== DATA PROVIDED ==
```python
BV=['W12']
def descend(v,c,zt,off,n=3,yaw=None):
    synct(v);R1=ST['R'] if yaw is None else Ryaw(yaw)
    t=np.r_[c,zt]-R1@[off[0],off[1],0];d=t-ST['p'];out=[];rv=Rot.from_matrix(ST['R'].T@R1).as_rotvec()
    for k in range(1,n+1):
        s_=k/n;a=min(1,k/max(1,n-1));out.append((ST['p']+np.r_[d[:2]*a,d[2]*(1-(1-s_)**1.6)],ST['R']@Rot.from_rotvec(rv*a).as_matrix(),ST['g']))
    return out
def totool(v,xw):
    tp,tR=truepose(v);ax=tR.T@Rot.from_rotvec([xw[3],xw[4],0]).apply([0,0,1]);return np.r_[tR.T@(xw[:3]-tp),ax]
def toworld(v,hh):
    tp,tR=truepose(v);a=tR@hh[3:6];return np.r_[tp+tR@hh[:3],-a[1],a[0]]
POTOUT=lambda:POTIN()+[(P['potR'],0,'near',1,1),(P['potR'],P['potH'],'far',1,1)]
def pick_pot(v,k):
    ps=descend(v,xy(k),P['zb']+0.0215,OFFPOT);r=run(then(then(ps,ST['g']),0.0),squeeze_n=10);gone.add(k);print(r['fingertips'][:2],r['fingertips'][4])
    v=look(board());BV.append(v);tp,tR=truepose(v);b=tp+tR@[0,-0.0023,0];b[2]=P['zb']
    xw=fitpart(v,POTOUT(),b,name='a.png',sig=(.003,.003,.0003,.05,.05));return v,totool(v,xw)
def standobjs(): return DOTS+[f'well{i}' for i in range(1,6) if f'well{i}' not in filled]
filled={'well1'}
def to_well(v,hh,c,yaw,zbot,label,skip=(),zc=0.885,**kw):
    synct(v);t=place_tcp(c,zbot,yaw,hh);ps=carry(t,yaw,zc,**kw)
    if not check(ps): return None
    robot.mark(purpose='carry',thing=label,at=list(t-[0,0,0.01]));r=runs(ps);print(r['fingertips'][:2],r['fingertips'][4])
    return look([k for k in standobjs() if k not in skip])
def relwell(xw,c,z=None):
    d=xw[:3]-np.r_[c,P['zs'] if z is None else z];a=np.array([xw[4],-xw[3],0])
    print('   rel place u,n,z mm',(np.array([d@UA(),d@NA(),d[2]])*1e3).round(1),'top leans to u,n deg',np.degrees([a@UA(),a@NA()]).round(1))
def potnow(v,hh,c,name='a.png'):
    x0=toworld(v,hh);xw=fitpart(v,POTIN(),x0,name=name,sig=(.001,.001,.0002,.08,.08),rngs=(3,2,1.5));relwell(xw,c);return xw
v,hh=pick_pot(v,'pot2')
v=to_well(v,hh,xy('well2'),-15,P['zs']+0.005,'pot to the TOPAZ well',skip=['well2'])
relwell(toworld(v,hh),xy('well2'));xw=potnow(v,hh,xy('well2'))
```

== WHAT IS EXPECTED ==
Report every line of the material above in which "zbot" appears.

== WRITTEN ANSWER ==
def to_well(v,hh,c,yaw,zbot,label,skip=(),zc=0.885,**kw):
    synct(v);t=place_tcp(c,zbot,yaw,hh);ps=carry(t,yaw,zc,**kw)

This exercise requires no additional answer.